# Equivalence of definitions of open sets in metric space

Consider the following two equivalent definitions of an open set in a metric space $$(X,d)$$:

• Definition 1: A set $$U$$ in a metric space is open if and only if $$U$$ is an arbitrary union of open balls of elements in the metric space, or an open ball itself.

• Definition 2: A set $$U$$ in a metric space is open if and only if, for every element $$x\in X$$, there exists an $$\epsilon$$ such that an open ball $$B_{\epsilon}(x)$$ is contained within $$U$$.

Although Definition 2 clearly implies Definition 1, how does Definition 1 imply Definition 2?

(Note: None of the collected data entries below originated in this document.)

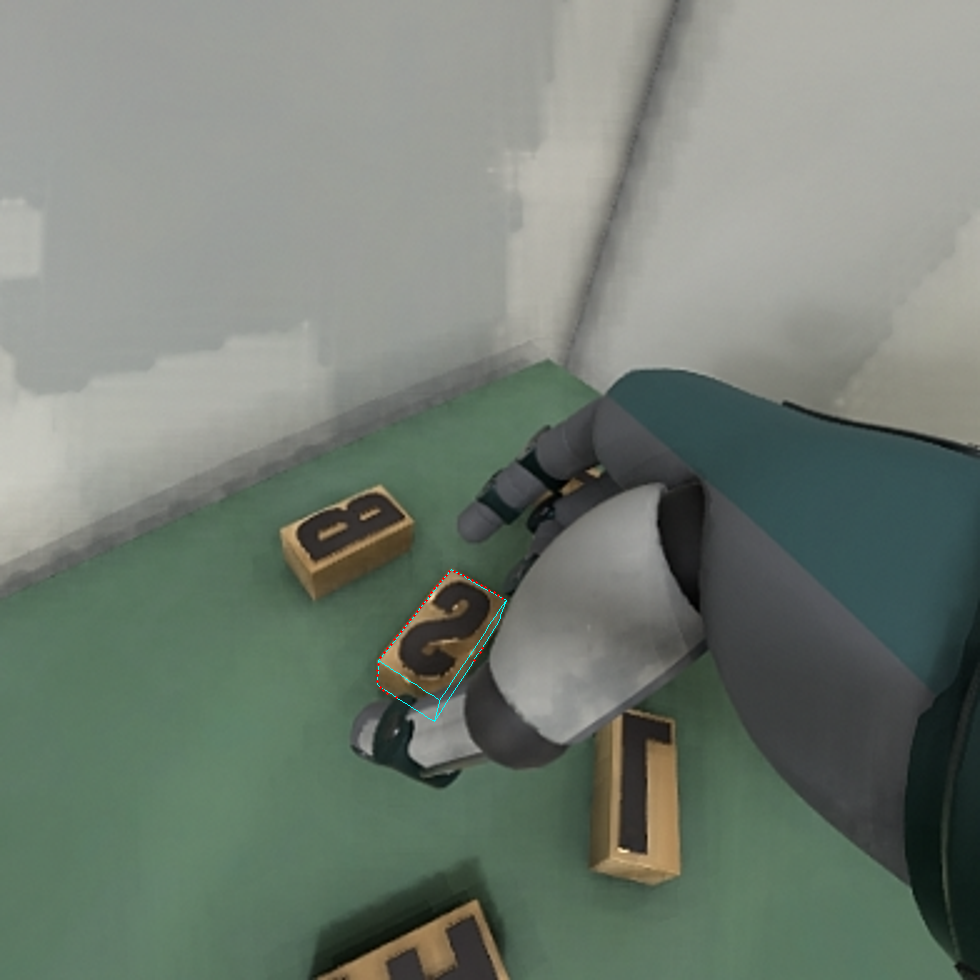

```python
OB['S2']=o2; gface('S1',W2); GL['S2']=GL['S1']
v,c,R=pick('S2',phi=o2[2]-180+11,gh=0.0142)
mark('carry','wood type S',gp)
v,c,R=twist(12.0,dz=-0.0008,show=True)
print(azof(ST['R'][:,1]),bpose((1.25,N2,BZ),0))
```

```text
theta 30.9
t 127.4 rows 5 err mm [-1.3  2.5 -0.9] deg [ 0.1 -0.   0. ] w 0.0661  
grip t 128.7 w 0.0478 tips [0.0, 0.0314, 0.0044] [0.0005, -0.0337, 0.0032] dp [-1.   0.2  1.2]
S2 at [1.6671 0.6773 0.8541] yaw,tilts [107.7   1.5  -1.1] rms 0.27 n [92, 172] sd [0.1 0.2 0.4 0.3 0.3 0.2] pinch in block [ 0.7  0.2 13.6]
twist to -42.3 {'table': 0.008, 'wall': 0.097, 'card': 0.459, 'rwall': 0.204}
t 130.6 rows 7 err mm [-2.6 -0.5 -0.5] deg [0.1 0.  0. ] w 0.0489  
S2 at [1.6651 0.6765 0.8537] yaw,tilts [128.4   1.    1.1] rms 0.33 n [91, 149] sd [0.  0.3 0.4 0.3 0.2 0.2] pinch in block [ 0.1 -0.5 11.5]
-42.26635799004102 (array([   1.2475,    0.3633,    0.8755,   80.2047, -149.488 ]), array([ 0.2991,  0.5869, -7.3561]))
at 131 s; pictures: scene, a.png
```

• For a set $U$ described in definition 2, it can be represented as the union of all of the open ball witnin $U$ itself containing some $x \in U$ , and the index can run over all of $U$, which means every $x\in U$ belongs to one of the such ball. Commented Mar 23, 2022 at 12:42

Definition 1 implies 2 because of the observation that if $$B(x,r)$$ is an open ball and $$y\in B(x,r)$$ then for $$r'=r-d(x,y)$$ (which is positive) we have $$B(y,r')\subseteq B(x,r)$$. The last inclusion follows from the triangle inequality.